Vernissage : Le samedi 4 mars de 15 h à 17 h
Holly King : A la frontière du mystère
Art Mûr, Montréal (QC)
Texte d’Isa Tousignant. Traduit par Suzanne Viot
Est-ce que vous êtes du genre amateur de plein-air ? Je veux dire : appréciez-vous aussi les vrais paysages, ou bien seulement leur reproduction ?
Je pense aimer les deux. Je passe beaucoup de temps dans la nature – je vis dans les Cantons-de-l’Est – mais les paysages m’ont toujours interpelée, même quand j’étais toute petite, et c’est encore le cas aujourd’hui. Pour moi le paysage est souvent mêlé à toutes sortes de répercussions sur le plan psychologique. J’essaie de restituer dans mon travail une sensation d’incertitude, de sublime, une sensation de quelque chose que l’on ne peut appréhender complètement.
Qu’est-ce qui vous a inspiré une pratique analogue à la construction de décors ? Avez-vous commencé par faire du théâtre ?
En quelques sortes, oui. J’ai commencé par l’art performance. Pendant à peu près cinq ans, j’ai fait des performances que j’ai présentées dans plusieurs musées et galeries. La transition entre cette pratique et la photographie que je fais maintenant eut lieu entre 1983 et 84, quand j’ai commencé à créer en studio des performances destinées uniquement à mon appareil photo. Je construisais un décor dans lequel je réalisais ensuite la performance. Quelques années plus tard, j’ai décidé de me passer de personnage, et bien sûr je fus alors en mesure de réduire la taille des maquettes.
Est-ce que ces décors faisaient aussi appel au paysage ?
Il s’agissait de paysages avec des références mythologiques, et ils comportaient des éléments tirés de l’histoire de l’art et de l’architecture.
Vous travaillez à quelle échelle maintenant ?
Le support de mes décors mesure environ un mètre carré.
Outre la photographie, votre travail comporte aussi beaucoup de peinture et de dessin. Dans la série Forests of Enchantment par exemple, les vrilles végétales semblent peintes sur un verre placé entre la lentille et le décor, c’est bien ça ?

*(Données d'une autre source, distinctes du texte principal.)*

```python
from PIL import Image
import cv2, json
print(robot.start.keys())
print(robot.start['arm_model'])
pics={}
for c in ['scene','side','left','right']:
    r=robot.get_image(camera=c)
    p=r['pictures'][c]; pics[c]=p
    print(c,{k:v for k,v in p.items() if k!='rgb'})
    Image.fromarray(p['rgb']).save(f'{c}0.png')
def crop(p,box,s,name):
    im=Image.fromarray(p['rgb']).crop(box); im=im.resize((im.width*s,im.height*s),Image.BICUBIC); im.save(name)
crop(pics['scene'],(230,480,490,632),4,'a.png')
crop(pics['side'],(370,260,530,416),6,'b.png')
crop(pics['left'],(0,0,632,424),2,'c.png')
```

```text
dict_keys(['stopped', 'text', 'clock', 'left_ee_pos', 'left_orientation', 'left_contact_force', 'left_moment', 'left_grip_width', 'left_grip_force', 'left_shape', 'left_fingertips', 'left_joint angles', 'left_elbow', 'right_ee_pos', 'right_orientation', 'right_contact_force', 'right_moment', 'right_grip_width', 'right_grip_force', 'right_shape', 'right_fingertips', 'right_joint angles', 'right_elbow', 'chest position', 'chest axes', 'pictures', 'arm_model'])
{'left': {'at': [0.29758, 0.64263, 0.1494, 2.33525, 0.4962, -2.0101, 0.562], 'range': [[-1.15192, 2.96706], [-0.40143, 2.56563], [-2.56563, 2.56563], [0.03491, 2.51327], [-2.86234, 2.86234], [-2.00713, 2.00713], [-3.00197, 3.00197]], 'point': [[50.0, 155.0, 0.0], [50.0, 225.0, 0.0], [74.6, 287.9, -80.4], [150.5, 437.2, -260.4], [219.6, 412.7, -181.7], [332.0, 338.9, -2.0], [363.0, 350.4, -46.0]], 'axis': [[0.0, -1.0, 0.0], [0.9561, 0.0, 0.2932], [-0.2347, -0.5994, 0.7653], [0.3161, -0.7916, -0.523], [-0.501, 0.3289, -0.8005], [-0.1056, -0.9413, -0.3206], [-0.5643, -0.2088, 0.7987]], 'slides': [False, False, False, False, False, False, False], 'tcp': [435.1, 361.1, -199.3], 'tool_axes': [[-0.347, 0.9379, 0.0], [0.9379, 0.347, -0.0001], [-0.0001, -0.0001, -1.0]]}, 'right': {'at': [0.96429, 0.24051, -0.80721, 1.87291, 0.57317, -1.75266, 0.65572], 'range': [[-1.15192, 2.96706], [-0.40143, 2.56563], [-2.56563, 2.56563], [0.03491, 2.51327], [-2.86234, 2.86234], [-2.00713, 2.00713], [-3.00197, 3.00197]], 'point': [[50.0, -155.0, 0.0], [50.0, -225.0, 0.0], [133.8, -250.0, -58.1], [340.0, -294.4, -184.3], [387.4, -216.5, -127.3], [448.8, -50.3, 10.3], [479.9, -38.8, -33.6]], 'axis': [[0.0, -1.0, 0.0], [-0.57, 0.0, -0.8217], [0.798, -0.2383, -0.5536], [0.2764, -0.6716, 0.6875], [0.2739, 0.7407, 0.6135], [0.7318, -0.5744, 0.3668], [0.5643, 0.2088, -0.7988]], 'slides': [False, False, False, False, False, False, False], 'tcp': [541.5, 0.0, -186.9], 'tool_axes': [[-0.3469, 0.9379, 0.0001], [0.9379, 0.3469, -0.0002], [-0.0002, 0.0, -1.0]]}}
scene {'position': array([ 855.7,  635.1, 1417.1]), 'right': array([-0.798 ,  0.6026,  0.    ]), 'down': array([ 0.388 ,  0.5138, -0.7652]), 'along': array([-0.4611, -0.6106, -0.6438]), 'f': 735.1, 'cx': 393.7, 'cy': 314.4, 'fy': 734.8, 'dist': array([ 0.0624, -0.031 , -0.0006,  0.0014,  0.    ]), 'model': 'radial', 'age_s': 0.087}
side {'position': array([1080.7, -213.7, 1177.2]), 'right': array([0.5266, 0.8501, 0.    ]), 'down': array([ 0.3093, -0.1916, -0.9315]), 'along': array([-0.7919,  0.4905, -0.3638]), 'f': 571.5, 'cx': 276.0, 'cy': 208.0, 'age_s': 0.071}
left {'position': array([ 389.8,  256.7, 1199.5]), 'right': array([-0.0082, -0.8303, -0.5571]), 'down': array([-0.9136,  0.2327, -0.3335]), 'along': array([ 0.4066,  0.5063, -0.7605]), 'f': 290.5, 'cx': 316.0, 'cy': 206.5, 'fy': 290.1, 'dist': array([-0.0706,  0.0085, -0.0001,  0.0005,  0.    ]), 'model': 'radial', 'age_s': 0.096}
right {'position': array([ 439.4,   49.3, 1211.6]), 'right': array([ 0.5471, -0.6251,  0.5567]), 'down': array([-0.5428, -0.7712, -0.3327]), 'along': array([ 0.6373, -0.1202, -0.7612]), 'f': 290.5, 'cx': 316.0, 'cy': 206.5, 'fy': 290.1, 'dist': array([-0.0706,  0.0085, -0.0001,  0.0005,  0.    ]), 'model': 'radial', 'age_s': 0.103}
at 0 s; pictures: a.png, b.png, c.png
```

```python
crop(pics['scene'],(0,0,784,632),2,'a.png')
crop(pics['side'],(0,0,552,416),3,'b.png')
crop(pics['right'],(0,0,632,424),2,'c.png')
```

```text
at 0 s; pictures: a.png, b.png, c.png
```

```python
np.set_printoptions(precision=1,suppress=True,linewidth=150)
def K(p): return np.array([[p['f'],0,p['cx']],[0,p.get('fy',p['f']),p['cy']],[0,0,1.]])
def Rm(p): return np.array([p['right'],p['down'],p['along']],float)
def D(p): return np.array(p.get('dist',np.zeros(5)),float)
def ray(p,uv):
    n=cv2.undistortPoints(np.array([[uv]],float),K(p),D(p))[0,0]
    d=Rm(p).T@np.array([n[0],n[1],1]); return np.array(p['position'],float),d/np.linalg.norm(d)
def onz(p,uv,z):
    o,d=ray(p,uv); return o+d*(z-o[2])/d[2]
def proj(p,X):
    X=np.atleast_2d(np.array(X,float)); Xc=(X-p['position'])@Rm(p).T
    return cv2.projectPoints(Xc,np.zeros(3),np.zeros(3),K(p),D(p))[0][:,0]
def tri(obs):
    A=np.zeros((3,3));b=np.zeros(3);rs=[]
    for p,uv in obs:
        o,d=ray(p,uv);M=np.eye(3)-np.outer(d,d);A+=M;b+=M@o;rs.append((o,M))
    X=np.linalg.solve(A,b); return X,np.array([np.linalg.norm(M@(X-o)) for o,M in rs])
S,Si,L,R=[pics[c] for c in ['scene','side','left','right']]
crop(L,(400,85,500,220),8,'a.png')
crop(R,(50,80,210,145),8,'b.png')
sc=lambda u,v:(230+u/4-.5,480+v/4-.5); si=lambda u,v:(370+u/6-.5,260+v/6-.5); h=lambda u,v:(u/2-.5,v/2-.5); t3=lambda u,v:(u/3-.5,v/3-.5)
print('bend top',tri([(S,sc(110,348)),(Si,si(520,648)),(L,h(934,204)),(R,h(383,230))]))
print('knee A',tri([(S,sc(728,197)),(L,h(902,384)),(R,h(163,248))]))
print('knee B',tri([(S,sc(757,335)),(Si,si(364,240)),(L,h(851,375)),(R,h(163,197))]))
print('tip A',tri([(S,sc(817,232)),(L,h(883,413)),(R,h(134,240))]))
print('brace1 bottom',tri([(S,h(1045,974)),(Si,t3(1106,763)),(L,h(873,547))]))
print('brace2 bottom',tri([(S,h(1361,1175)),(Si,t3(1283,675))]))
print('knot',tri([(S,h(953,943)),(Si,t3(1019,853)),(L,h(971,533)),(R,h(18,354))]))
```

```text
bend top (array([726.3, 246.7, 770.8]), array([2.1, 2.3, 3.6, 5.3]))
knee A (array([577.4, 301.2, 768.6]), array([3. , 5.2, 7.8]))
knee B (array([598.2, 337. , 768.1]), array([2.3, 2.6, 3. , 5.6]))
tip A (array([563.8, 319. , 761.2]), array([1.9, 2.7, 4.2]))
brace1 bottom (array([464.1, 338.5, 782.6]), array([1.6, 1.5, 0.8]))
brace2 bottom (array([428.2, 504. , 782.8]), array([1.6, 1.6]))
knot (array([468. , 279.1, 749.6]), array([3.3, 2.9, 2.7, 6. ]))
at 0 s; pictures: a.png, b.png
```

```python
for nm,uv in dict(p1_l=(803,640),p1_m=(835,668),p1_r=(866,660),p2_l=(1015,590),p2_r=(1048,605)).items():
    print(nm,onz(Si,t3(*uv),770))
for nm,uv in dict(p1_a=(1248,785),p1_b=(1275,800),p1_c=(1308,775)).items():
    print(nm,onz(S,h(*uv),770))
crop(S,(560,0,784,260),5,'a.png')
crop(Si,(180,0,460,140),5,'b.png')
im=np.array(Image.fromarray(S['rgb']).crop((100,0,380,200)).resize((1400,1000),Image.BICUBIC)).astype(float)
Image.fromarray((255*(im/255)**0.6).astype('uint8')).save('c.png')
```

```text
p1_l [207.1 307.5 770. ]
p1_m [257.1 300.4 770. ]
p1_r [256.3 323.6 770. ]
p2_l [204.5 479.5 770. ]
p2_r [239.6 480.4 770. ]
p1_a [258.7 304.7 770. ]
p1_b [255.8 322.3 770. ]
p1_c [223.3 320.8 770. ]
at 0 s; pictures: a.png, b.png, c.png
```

Oui, c’est de l’encre de chine sur un acétate placé au premier plan. De nombreuses personnes ont pensé que je dessinais sur les photographies. J’étais intéressée par l’idée d’un écran visuel, l’idée de se déplacer dans un paysage et d’être arrêté, de façon à devoir s’immerger plus lentement. Mes décors sont très concrets. J’ai fait mon apprentissage dans les arts visuels et non en tant que photographe. À ce jour, j’enseigne le dessin et la peinture à l’université de Concordia, et non la photographie.
Je dirais même que vous faites de la sculpture.
Sculpture, dessin, peinture… Vous trouverez toutes ces influences dans le corpus. En fait, il y a quatre nouvelles œuvres dans cette exposition et j’ai recommencé à peindre des ciels pour leur réalisation.
Est-ce que vous considérez vos œuvres comme des installations, d’une certaine manière ?
Pas vraiment, parce que je crois qu’il faudrait que je travaille à plus grande échelle. À vrai dire, je ne me suis jamais lancée là-dedans, alors que j’ai toujours eu envie de le faire.
J’imagine que vos maquettes seraient très intéressantes à voir.
Elles sont très modestes. Il y a une métamorphose qui vient des procédés photographiques et de l’éclairage des pièces – le maniement de la lumière est crucial. C’est l’aspect que je retravaille encore et encore. Sans la photographie, le décor ne ressemble pas à grand-chose! Toutefois pour cette exposition, j’ai construit deux boîtes à visionnement. Ce sont des boîtes en bois sur trépieds, dans lesquelles j’ai construit des paysages miniaturisés avec une perspective forcée. C’était un projet extrêmement intéressant à réaliser.
Diriez-vous que votre première motivation réside dans l’exploration de l’artificiel ou bien dans le paysage ?
Oh, le paysage. Mais il y a une tension entre la vraisemblance et le paysage. Je ne veux pas créer des illusions parfaites ; à travers mes œuvres, j’essaie de sonder notre compréhension du paysage et la façon dont nous le percevons.